Collectible Card Games. Think Magic the Gathering, but with virtual cards. As such, they can sell as many virtual cards as they want, and the cards themselves can be 'upgraded'.


Oh. I should have guessed. Sounds awful!

Kids these days. In my day we had Fruit Ninja and we liked it.


"Collectible Card Game". Think Pokemon.


If you look at this another way, couldn't you also draw the conclusion that Android is still behind on monetization? After eyballing this chart from march (http://www.businessinsider.com/apples-iphone-market-share-ve...) it looks like its Android at ~50% to the iPhones ~25%. To me that says that the Android market isn't converting as well, though it is better than the 4:1 ratio that was quoted in the article.


You don't need to eyeball it, the second graph gives the numbers for installed base 48 vs 32% Android to iPhone.

Two caveats: this is smartphone data, so doesn't count iPod Touch or iPad which will understate Apple's addressable audience and it's American data, not global, which will probably overstate Android's addressable market (though probably less by dollar spend than per person).
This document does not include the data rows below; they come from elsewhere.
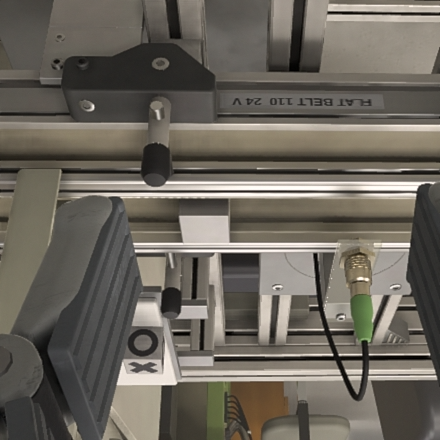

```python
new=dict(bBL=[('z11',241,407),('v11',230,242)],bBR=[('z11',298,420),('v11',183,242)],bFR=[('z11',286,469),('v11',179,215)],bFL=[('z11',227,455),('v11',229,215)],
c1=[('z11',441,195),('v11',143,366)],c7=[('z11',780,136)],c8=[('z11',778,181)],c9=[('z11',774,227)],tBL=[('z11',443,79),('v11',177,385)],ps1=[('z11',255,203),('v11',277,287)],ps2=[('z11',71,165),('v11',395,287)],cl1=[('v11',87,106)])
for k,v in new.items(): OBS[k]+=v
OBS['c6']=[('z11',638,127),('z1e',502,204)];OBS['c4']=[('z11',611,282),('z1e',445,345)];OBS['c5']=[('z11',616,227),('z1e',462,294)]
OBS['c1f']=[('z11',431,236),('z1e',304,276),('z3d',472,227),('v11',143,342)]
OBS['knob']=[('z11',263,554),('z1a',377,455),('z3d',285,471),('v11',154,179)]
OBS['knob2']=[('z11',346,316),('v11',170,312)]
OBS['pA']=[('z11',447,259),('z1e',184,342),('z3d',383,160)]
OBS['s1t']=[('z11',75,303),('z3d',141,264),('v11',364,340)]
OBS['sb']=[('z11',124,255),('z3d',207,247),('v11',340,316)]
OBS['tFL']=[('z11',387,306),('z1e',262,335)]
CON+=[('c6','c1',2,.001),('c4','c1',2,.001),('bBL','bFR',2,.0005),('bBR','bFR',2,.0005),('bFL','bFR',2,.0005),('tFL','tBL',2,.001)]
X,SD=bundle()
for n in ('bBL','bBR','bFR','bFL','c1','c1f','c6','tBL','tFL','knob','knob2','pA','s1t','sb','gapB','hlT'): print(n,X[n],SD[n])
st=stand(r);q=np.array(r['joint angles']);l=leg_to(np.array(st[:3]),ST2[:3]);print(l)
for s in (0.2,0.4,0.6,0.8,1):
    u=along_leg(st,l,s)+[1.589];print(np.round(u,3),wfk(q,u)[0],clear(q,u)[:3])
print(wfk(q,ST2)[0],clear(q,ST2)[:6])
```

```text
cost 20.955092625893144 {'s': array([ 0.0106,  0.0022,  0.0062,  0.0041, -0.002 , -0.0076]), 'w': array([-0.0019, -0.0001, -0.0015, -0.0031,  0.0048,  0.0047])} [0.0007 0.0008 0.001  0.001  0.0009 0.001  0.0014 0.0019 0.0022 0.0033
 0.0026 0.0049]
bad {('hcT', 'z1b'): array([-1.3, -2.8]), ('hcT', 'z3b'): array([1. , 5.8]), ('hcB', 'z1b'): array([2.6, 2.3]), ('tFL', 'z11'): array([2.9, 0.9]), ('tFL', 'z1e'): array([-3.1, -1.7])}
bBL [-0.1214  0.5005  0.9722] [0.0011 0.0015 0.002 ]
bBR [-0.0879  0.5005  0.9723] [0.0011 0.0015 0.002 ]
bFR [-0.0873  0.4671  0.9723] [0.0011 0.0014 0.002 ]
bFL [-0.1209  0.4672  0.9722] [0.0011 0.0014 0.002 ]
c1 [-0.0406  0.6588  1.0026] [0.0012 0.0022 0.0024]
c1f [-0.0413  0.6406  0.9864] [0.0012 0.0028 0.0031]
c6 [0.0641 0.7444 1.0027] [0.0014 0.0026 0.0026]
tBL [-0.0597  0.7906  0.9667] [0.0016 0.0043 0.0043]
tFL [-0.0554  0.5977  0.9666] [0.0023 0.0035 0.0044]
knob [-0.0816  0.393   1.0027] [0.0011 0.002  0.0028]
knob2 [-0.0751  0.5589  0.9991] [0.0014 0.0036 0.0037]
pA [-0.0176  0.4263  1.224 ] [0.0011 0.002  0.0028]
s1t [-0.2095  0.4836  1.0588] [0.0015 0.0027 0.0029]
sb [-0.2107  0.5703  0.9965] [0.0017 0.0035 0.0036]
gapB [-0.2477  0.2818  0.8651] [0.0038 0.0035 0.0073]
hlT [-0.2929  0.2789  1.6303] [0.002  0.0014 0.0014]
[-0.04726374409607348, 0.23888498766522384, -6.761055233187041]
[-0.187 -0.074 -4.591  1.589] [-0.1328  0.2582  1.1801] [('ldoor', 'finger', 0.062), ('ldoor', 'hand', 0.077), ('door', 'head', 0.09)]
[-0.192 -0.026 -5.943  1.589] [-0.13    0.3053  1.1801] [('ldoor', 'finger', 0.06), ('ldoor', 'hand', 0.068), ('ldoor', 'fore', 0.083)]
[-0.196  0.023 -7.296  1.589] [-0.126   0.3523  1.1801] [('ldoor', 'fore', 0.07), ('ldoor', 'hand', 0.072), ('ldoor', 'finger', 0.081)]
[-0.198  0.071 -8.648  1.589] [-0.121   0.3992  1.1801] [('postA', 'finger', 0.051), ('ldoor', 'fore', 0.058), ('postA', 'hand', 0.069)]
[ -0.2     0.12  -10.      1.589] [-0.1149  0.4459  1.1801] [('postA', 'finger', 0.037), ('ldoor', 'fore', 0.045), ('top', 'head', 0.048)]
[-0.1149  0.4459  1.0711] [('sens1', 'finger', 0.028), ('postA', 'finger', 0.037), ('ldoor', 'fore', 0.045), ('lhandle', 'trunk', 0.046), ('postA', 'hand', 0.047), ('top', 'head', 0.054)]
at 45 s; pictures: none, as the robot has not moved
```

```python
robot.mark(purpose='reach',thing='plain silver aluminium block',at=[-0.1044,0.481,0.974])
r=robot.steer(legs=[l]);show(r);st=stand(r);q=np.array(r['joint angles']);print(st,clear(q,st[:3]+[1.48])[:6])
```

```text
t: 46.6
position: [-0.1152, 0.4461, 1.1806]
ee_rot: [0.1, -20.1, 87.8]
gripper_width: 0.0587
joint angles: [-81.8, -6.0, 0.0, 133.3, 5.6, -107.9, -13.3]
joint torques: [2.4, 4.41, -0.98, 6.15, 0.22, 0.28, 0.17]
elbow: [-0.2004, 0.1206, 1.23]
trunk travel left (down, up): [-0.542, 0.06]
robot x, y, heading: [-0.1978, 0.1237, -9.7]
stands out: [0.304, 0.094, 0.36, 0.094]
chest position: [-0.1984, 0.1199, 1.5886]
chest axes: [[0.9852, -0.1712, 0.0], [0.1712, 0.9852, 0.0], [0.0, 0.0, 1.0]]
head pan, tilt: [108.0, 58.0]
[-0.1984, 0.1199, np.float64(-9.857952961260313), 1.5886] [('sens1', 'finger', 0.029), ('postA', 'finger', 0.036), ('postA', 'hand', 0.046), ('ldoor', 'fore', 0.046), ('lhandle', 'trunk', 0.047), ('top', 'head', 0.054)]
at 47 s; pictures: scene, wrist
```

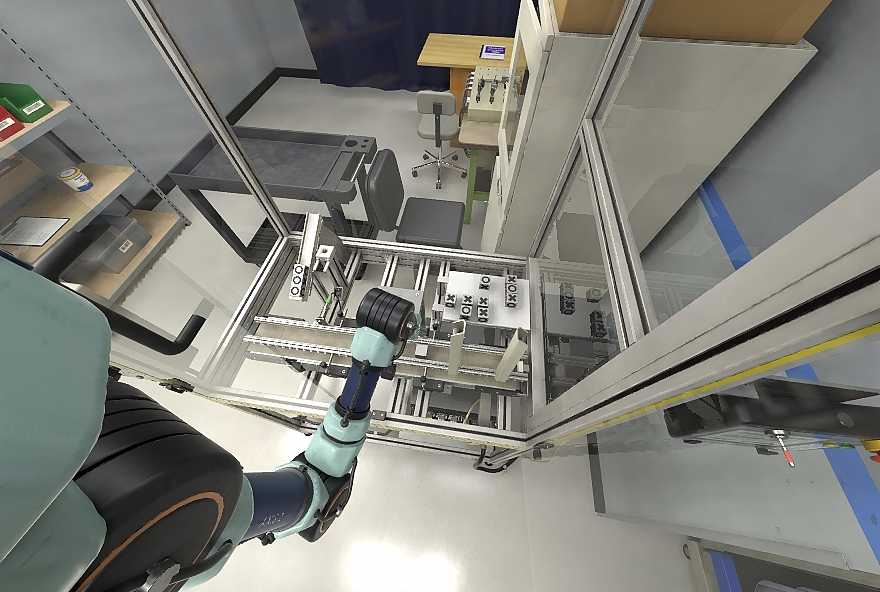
My Apple ID was compromised and the "hacker" used it to purchase $90 worth of in-game items for this game. I wonder if the developer is behind it somehow? /tinfoil


Not enough details in the 'catchy' title/article.

It could mean that it's taken the game on iOS half as long to reach the same revenues. It has been available on Android twice as long as it's been available on iOS (~8 weeks vs ~4 weeks).


FTA: DeNA says that Rage of Bahamut, which was the #1 grossing game on both Android and iOS yesterday, is earning about the same revenue per day from both platforms.

"Per day" seems to put that theory to rest. In general, the term "revenue" is almost always used to refer to a rate (quarterly, yearly, etc...).


Revenue PER DAY does nothing to address the time frame it has taken each app to reach that rate.

For example, if you have an app returning the same revenue per day after a week on the market as another app which has been out a year, tell me which one is performing better. You can't because you don't know if the app which has been out a year ramped up to that rev. per day or if it has kept it out of the gate (or even decreased to that rate).

Hence, the not enough details in the title/article, and the alternate scenario I gave vs. how the article portrayed it.


I bet that months from now if the revenue per day is still the same for both platforms, you'll be changing the timeframe just to make your point.

I remember years ago when the IPhone was selling more than Android. Fanboys kept saying that Android would not catch up.

Then Android starts selling more units than IPhone per month. Fanboys argue that it's because Android is available in more carriers.

Then the IPhone became available on Sprint and Verizon but Android is still outselling it. Fanboys argue that it's because people were waiting for the next version of the IPhone.

Then the new IPhone came out but Android still sells more units.

Ah, you can never please an Apple Fanboy. The goal post keeps moving.